The word mantra is said to come from a root meaning “that which protects the mind.” In Buddhist meditation, many things can be used as objects of concentration — as “mind protectors.”

I have never been the kind of person who “tells myself things” so that I can believe them. I don’t make a habit of looking myself in the mirror and peppering compliments that seem false and cheap. When it comes to mind associations I am a bit of skeptic. Admittedly I never really tried until I started using this personal mantra. What works for me is the power it has to quiet the mental chatter. In repeating the same nine words, gradually with more confidence, I physically force all other thoughts from my mind.

Whatever the reason, it works. And the message I’m reinforcing is important. So overall a win-win.
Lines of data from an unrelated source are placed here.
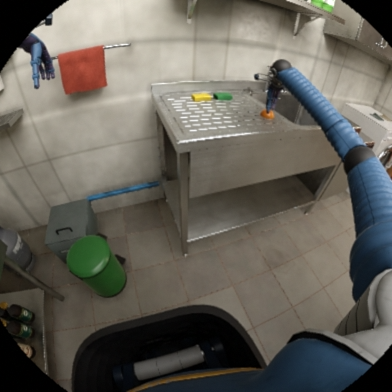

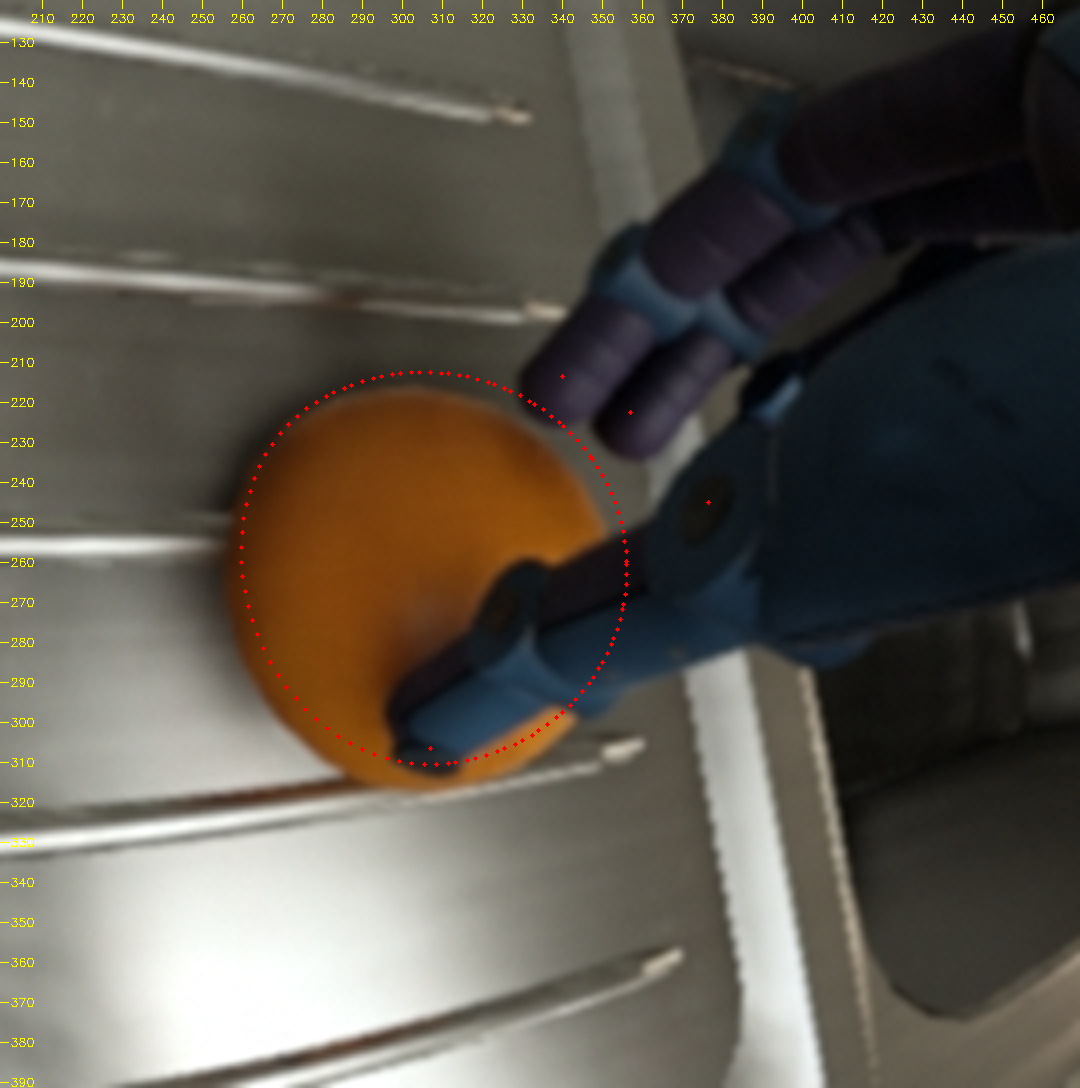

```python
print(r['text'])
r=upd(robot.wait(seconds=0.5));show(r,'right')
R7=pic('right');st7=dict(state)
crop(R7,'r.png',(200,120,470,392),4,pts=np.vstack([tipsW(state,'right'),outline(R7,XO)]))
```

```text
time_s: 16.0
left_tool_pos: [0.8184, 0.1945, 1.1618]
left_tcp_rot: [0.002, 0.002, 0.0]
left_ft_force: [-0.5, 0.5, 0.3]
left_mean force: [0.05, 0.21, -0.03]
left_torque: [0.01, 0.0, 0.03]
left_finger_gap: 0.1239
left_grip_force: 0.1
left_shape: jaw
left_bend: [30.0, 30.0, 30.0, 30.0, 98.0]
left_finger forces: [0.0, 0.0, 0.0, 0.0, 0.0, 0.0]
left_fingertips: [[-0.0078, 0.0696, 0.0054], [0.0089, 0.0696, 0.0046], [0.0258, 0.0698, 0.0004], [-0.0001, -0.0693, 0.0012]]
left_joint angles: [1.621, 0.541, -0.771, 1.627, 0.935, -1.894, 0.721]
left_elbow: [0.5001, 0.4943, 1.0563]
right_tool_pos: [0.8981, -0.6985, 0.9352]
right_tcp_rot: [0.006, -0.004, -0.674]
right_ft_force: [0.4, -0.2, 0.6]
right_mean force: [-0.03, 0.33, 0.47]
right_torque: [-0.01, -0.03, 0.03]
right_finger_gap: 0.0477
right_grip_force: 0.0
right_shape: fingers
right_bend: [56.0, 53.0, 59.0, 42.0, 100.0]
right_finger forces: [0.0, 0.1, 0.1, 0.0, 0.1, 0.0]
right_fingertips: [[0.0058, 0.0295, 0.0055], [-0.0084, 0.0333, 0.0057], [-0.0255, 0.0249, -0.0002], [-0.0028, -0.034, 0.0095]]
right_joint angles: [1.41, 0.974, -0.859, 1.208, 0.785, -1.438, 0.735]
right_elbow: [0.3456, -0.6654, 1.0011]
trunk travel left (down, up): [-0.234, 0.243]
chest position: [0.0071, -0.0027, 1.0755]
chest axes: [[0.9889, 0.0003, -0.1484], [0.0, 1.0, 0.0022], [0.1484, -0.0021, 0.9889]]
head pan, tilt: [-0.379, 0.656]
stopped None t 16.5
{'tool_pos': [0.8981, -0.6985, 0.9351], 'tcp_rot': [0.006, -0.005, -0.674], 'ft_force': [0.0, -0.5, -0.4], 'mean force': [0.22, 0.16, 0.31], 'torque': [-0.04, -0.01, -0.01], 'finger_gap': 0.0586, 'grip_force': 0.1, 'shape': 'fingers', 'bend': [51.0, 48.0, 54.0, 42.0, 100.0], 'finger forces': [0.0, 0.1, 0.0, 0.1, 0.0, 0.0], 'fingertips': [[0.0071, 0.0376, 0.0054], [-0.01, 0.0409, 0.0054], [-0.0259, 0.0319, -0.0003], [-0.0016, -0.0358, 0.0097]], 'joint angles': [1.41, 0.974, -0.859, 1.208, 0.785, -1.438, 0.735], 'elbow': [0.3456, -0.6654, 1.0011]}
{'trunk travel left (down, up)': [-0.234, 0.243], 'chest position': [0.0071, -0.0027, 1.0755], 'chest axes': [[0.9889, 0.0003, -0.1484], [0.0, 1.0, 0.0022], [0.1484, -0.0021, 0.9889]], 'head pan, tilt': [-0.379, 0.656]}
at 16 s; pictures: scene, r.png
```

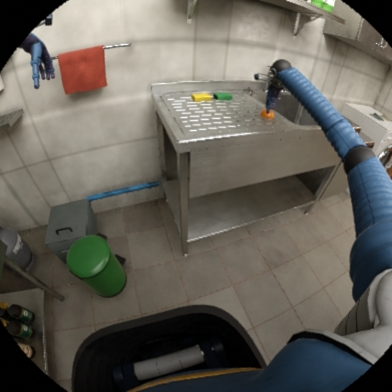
I’m curious. If you were to be honest with yourself, what do you think you would recite in your mind? If you really think about it, what would help you to focus and leave all other thoughts behind?

This post is part of my ongoing series for 2011 to pick a new area each month to fully immerse myself for personal growth of understanding.  January is mediation.

Image: ‘Autumn Tornado‘ via a Creative Commons license.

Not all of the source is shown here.